Я прибегла к своей обычной уловке – стала закалывать волосы и уклонилась от ответа. Потом сказала:
– А что, собственно, плохого в том, чтобы выйти за ветеринара?
– Что же ты сама не вышла?
– Ну, потому что ни один из этих желторотых птенцов не мог сравниться с вами в плане мужского обаяния, дорогой шеф, – отшутилась я. И, перейдя на серьезный тон, добавила: – Знаете, что я на самом деле по этому поводу думаю? Мне кажется, что женщин, отказывающихся от самостоятельной карьеры ради того, чтобы быть ассистенткой или медсестрой у собственного мужа, становится все меньше. Когда-то, наверно, это было принято, но теперь уже нет. Столько вкалывать, чтобы выучиться, – и все зря? Я согласна, что среди молодых специалистов мало кто жаждет целый день возиться в крови и в грязи, но делать из этого такие глобальные выводы…
Он оторвал глаза от дороги, в уголках его рта пряталась улыбка.
– А теперь, наверно, последует панегирик в адрес женщин, у которых хватает мужества ступить на эту нелегкую стезю, хотя она, увы, ведет их к одиночеству… Или я ошибаюсь? Есть еще кое-что, чего ты не знаешь, девочка. В этой замечательной профессии процент самоубийств – один из самых высоких. Делай из этого сама какие хочешь выводы.
Я слишком разволновалась, чтобы отвечать. Он воспользовался моим замешательством и добавил:
– Ты знаешь, кто такая мадам Клод?
– Ну так, смутно… Известная владелица агентства девушек по вызову, кажется.

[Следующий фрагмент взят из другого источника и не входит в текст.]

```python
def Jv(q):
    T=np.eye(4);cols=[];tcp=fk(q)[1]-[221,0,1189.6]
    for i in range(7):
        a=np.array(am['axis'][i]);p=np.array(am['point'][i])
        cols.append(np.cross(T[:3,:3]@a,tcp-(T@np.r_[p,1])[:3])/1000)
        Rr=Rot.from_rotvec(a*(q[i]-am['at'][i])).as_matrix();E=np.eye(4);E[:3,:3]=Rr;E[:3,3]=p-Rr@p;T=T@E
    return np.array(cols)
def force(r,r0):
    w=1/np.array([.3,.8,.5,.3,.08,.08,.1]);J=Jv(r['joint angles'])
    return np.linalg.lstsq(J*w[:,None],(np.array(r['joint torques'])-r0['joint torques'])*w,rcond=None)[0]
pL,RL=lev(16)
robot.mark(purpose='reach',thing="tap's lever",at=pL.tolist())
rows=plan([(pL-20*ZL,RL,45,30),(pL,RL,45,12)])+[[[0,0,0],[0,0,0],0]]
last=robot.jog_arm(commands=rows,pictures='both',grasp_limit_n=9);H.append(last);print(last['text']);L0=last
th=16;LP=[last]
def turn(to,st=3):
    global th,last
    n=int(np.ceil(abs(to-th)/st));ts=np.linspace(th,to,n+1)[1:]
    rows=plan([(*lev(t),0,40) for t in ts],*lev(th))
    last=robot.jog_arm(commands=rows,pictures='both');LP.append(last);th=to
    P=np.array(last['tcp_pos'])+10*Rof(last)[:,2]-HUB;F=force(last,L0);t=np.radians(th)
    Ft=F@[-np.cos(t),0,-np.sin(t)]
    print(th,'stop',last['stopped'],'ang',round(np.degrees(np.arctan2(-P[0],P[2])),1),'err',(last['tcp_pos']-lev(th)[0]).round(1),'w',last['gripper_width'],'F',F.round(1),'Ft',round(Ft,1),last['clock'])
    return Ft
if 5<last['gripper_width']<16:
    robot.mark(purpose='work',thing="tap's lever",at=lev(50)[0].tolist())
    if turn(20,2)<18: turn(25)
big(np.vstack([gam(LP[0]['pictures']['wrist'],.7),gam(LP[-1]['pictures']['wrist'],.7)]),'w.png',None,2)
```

– Совершенно верно. Однажды какой-то журналист заметил ей, что ее девочки, несмотря на их хваленую элегантность, хорошее воспитание и широту взглядов, на самом деле жадные, корыстные создания. И бросают потом свое ремесло, чтобы выйти замуж за какого-нибудь промышленного магната или голубых кровей рантье. Знаешь, что мадам Клод ему ответила?
– М-м?
– Что женщины выходят замуж за тех, с кем имеют дело. Если бы к ее девочкам ходили слесари или каменщики, они бы и выходили за слесарей и каменщиков…
– Похоже, вы женоненавистник. И мизантроп в придачу.
– Ты недалека от истины, – вздохнул он. – Но возможно, это просто усталость.